Speaking of assumptions, I keep forgetting to mention some assumptions that Chad and I would not allow to be made in these past months of trying to determine what was happening with Lu. First we went to the pediatrician who of course said the could be seizures, but he would talk to a neurologist in Danville. He spoke to the neuro on call, who has never even met Lu, and he said that he didn't even need to see the videos we had to be certain that they were seizures, since she has Rett Syndrome. Well, that is malarkey, and a dangerous assumption to make solely based on her diagnosis. As I have said, there are breath holding spells, and "Rett episodes" and all types of other "events" that can happen in girls with Rett besides just seizures. Unfortunately, Dr. Sasha was out of the country for the month when these first began, so we could not consult her. 

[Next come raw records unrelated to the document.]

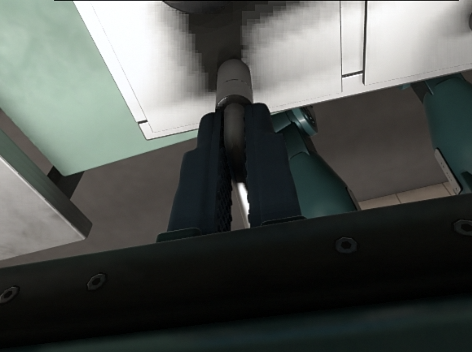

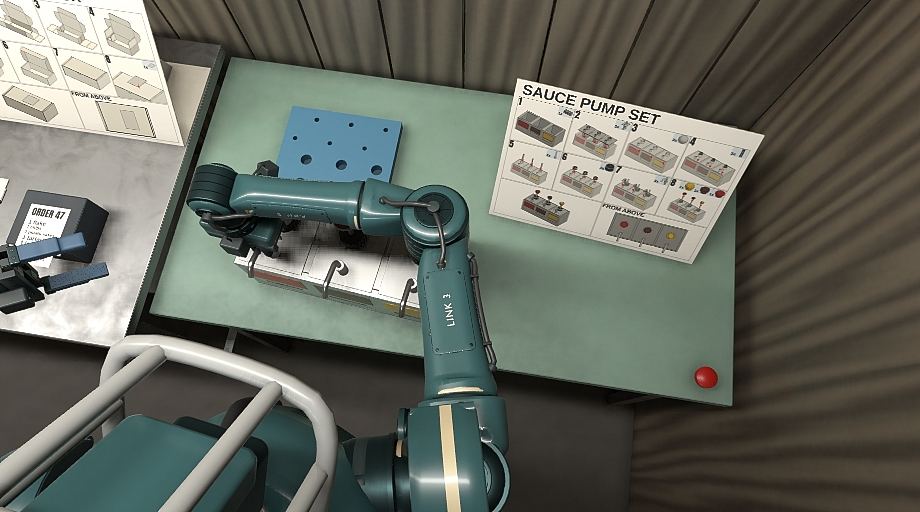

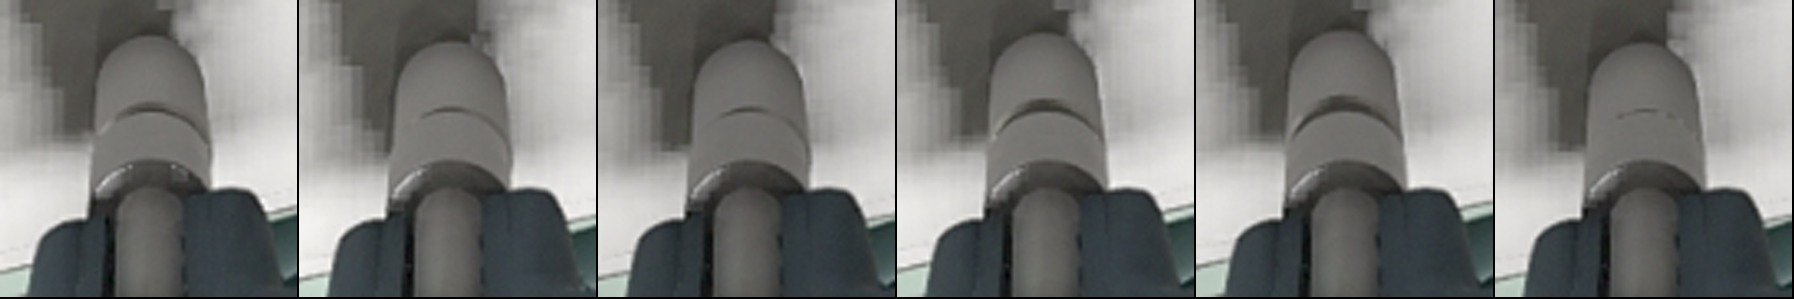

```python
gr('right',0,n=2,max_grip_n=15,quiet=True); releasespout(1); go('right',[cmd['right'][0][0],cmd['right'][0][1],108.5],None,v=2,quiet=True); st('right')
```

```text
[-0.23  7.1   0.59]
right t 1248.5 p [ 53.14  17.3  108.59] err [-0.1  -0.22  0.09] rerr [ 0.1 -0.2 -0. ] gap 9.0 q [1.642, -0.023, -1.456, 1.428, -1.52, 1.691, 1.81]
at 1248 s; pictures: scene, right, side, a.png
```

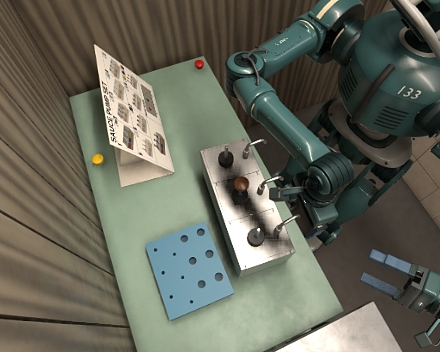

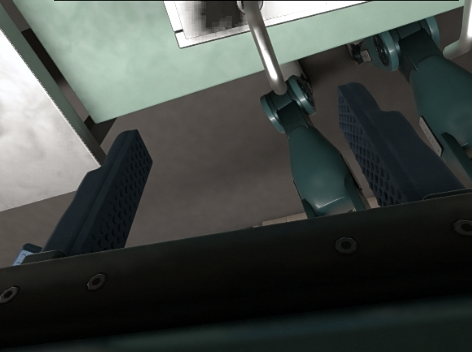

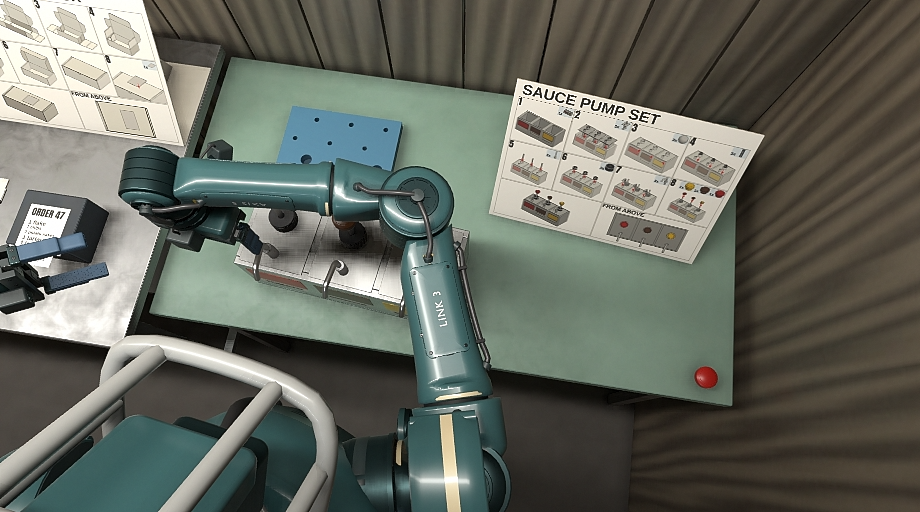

When we went to an appointment in Danville with the neurologist that has seen Lu in the past, he too was going to instantly assume they were seizures and just start her on medicine. We said, no, we thought an extended EEG should be done to try and determine if they were seizures. As I have mentioned, none were apparently seen during the EEG. However, when we did finally get up to see Dr. Sasha, she said they just could've missed it since Lucy's brain has abnormal seizure activity all the time. She still wasn't sure, but we trusted her decision to try the medicine because she is a specialist and we always have comete faith in her to do what's right for Lu. And now we know for sure.  But, I don't believe it is in anyone's best interest when doctors just make assumptions based on a minimal amount of information and say, "Let's throw medicine at it!" I mean, the arrogance of that first doctor to say that he didn't even need to see the video! Rett Syndrome is a diagnosis, but it is not a mold that all girls came out of. Everyone is different. 

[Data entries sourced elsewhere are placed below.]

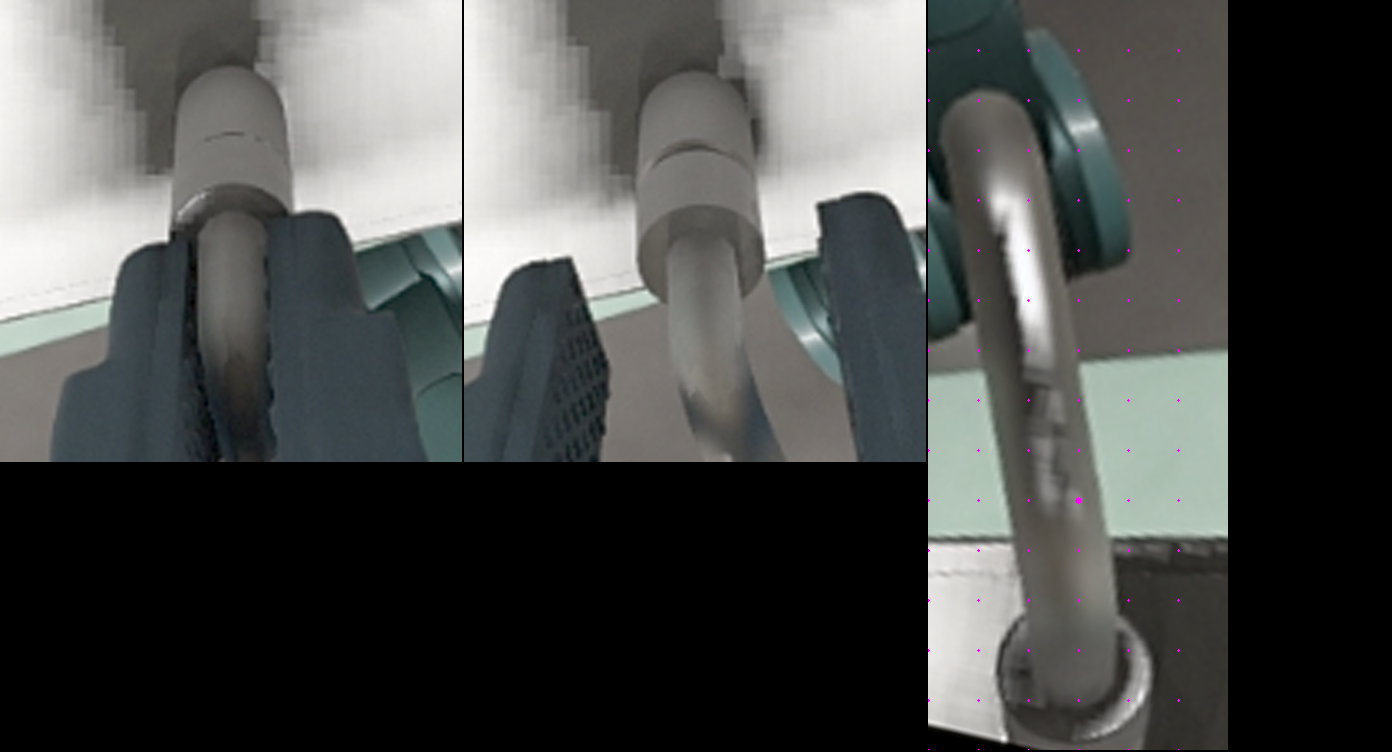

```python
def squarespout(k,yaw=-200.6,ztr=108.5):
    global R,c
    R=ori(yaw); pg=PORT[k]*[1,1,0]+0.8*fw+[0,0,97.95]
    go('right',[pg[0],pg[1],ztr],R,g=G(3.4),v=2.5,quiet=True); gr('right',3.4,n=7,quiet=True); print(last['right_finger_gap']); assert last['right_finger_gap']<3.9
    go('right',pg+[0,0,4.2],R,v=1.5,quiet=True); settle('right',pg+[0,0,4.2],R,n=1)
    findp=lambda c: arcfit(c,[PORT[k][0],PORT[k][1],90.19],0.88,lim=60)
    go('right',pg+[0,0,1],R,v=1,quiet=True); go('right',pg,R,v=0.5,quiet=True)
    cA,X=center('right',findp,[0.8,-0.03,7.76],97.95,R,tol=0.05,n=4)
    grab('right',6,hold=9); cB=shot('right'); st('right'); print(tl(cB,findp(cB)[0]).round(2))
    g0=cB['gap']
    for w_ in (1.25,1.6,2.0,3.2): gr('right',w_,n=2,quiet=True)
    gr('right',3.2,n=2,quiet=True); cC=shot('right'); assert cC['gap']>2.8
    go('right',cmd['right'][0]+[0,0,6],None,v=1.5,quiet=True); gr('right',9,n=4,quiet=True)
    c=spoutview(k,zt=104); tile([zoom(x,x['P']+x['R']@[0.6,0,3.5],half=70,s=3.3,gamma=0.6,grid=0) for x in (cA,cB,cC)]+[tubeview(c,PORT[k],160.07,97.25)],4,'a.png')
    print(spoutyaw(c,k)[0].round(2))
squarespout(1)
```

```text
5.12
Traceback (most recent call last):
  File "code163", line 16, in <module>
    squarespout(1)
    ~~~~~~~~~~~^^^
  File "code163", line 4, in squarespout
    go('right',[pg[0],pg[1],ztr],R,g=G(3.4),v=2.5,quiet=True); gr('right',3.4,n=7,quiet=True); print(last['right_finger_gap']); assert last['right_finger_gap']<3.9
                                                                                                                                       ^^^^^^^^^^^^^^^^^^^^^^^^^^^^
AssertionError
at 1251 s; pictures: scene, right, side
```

I guess my point is, don't let doctors push you around! Not about your own health, or your child's health. I think they do that a lot, to a lot of people, because they think they need to seem important, like they are the alpha dogs and we are all just mongrels in their pack.  And I guess another point I tried to make is do your best to not take what you have in life for granted. Back when Lu was 9 months old, the new pediatrician we went to see because we had just moved here encouraged me to NOT have her evaluated by Early Intervention, even though she was not crawling, pushing up on her arms, or bearing any weight through her legs. That was my first experience with saying to myself, "He might be the doctor, but he is not the alpha dog of me and I'll do whatever I think is best for my baby!" And I did have her evaluated, and at that time she (oddly) didn't qualify, but 3 months later, when she still had made no progress, she did. And that was also the beginning of learning what it does really mean to not just be able to assume and take for granted that things in life will go your way. 

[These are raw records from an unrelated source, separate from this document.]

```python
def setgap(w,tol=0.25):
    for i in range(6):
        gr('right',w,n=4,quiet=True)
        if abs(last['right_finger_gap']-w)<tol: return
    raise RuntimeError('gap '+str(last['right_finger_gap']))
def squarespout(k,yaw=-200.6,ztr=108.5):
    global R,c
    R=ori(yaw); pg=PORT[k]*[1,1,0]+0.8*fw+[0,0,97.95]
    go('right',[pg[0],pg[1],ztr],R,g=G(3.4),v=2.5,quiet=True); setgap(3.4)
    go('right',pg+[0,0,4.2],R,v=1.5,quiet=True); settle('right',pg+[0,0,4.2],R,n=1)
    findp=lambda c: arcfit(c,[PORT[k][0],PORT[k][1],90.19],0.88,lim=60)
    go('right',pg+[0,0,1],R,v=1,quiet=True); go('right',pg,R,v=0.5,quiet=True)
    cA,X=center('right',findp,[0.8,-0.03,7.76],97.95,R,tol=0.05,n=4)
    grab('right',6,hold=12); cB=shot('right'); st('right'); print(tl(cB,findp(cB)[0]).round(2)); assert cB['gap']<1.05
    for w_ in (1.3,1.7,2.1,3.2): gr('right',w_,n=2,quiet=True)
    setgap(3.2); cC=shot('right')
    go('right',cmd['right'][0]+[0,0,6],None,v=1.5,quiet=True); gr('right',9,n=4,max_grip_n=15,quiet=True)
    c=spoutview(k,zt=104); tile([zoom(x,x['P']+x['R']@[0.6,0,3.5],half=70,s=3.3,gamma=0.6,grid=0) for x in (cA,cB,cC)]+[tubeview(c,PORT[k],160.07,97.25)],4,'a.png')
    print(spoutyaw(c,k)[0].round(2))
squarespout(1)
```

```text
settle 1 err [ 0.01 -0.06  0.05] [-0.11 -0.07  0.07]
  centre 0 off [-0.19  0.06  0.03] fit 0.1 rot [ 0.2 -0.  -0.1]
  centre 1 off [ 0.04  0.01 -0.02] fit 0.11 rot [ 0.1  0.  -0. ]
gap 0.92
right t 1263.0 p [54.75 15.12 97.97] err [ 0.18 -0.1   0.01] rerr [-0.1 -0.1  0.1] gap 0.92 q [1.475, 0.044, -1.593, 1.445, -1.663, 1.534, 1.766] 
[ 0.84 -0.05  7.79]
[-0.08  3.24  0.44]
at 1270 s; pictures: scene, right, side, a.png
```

Rett Syndrome is a bully. It is the type of bully that is relentless. Chad and I are the type of people who stand up to bullies. And Rett Syndrome is the type of bully who just when you think you have fought hard enough to keep it at bay for awhile,  it sneaks around a corner and kicks you in the face. I have said more than anyone over these last months that I believed Lu's episodes were seizures, but I still had a really hard time getting the actual confirmation yesterday. 

Today's a new day, I'll get over it, to whatever extent a parent gets over these types of things.  It just makes for one more thing to worry about when we go somewhere. It's just one more reason why no one besides my mom and dad can take care of Lu if we want to go on a date, because there is just too much to know and do for people who don't see her everyday. It's just one more thing.